This was the Siemensbahn, which started from Jungfernheide, went on to S-Bahnhof Wernerwerk, continued to S-Bahnhof Siemensstadt and ended at S-Bahnhof Gartenfeld, with the switch tower, or signal-box, just before it.

To get this tale off on the right track I have to start with the story of Siemensstadt, or Siemens City, named after the industrial behemoth that gave rise to its creation since purchasing over 200 hectares of virtually uninhabited land to the north east of Berlin in 1897.

Siemens & Halske, as it was known at the time (the company was founded by Werner Siemens and Johann Georg Halske in Kreuzberg, Berlin in 1847), gradually moved most of its operations here, building new factories and employing renowned architects to construct innovative housing for its workers.

The residential development was one of six modernist housing estates in Berlin granted World Heritage status by UNESCO in 2008.

Nonnenwiesen was officially renamed Siemensstadt on January 1, 1914, by which time the company had over 23,850 employees.

They didn’t all live in Siemensstadt and the company wanted to make sure they could make it to work! Siemens had helped finance S-Bahnhof Fürstenbrunn in 1905, and a six-carriage tram from Spandau three years later.





















The S-Bahnhof was a good half-hour walk from Siemensstadt, however, despite efforts to bring it closer by renaming it Siemensstadt-Fürstenbrunn in 1925, and neither it nor the tram – which was running up to 65 times an hour! – could really cope with demand as Siemens’ employee numbers went through the roof.

Apparently there were over 55,000 workers employed by the firm in 1925, when Siemens and the Deutsche Reichsbahn (German Imperial Railway) decided to go ahead with the construction of another line from Jungfernheide – the Siemensbahn.

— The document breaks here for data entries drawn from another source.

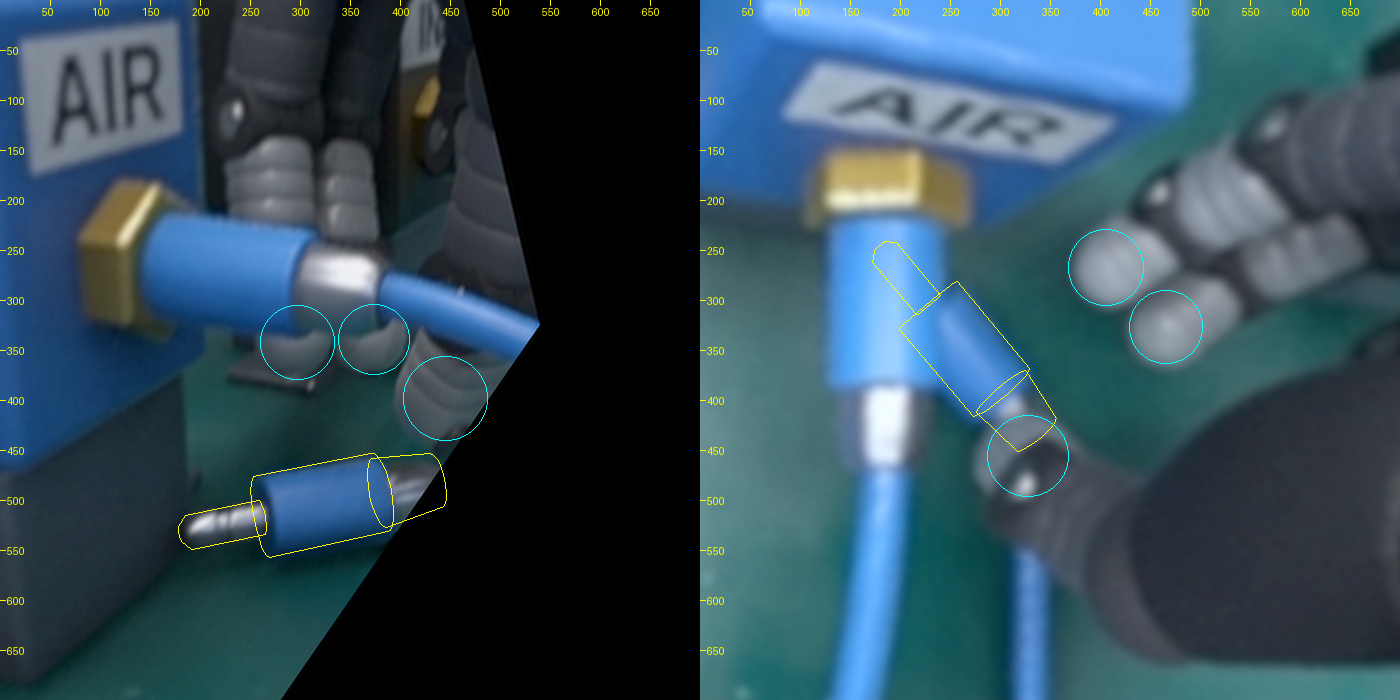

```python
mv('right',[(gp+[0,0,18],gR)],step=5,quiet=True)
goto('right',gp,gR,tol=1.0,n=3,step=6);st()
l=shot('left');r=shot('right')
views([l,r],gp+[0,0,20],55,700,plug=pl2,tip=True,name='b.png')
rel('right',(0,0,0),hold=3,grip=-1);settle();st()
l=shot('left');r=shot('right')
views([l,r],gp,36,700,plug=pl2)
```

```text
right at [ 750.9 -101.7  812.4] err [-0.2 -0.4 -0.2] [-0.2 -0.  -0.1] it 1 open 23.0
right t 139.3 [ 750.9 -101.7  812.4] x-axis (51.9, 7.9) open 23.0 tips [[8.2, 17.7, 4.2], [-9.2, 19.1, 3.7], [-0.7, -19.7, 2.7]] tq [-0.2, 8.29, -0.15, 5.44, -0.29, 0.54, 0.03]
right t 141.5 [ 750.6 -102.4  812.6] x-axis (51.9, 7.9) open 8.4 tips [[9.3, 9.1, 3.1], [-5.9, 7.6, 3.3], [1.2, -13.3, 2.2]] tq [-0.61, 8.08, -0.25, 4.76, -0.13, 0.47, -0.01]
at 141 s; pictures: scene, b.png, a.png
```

No doubt the arrangement was facilitated through Siemens boss Carl Friedrich von Siemens, Werner’s son, who had been president of the Deutsche Reichsbahn’s administrative board since the year before. (The Siemenses had become von Siemenses through Werner in 1888.)

Construction of the elevated track on a steel viaduct over the river and across Siemensstadt itself began in 1927. It was a groundbreaking type of construction for its time, and the first S-Bahn rolled along the Siemensbahn on December 18, 1929.

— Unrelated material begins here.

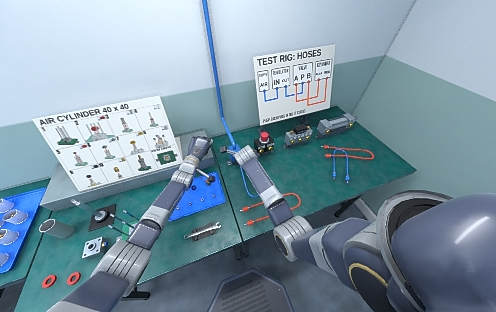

It was an immediate hit, with trains running in both directions as often as every five minutes. S-Bahnhof Siemensstadt-Fürstenbrunn suffered as a result, with passenger numbers dropping drastically. I presume the poor aul’ tram suffered too. Though there was a tram from Prenzlauer Berg as well, so maybe they were needed.

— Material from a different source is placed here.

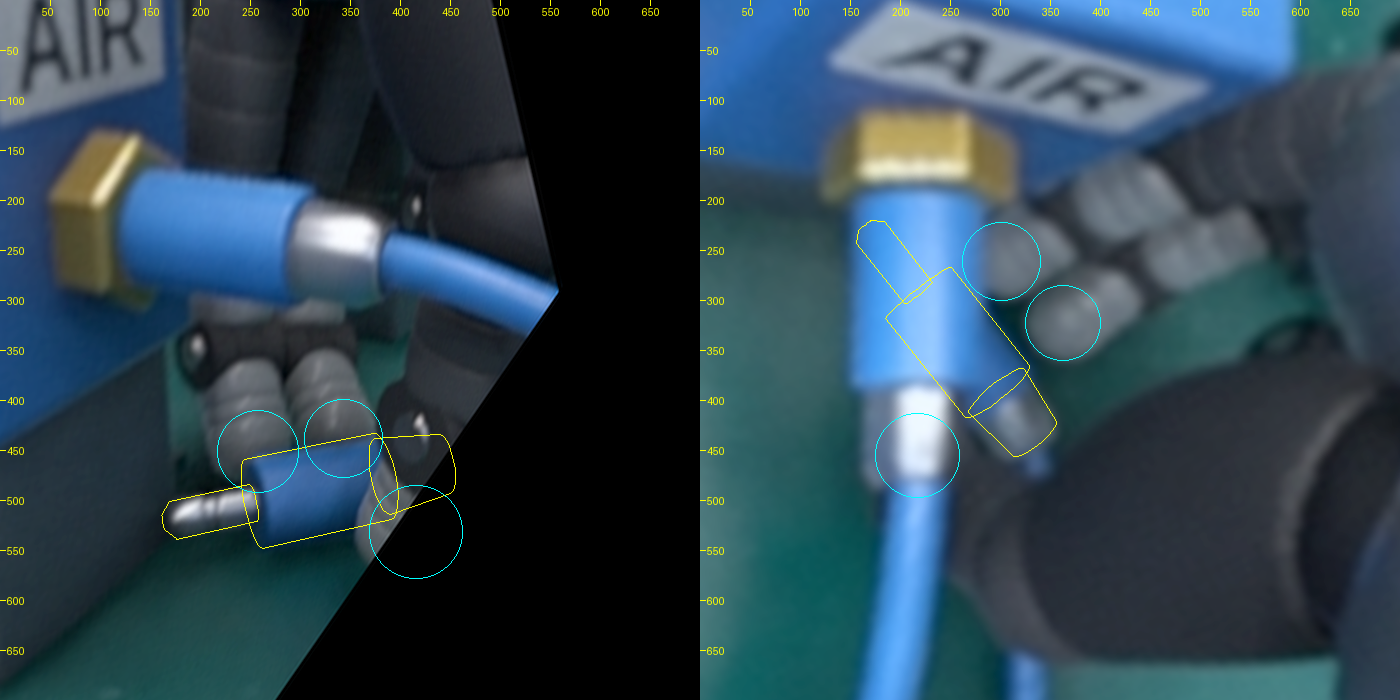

Siemens and its city were booming. Construction continued into the 1930s and employee numbers grew accordingly. At one stage there were up to 67,000 workers (or 90,000 depending on your source), while “only” 15,000 at most were living in Siemensstadt at the end of the decade. The rest were commuters.

The war made life difficult, to say the least. Siemens, which played an important role in the German war effort, had to move factories and facilities to avoid having them bombed. Nevertheless, factories were hit and workers were killed. The company employed forced labor toward the end of the war too, though that’s another story and we better stay on track with this one…

Train services were restricted from 1943 but the Siemensbahn itself survived relatively unscathed. The bridge over the river was blown up alright. The Russians, kindly souls, replaced it with a wooden one shortly after war’s end so they could make off with machinery and whatever else they could find in the way of reparations. They even helped themselves to tracks and railway equipment before the arrival of British troops in July 1945 ended their further dismantling.





















A very limited service resumed on the one remaining line from September 1945. In 1953, Siemens offered steel to replace the Russians’ ropey looking bridge and the new one was completed in 1954. That helped a bit.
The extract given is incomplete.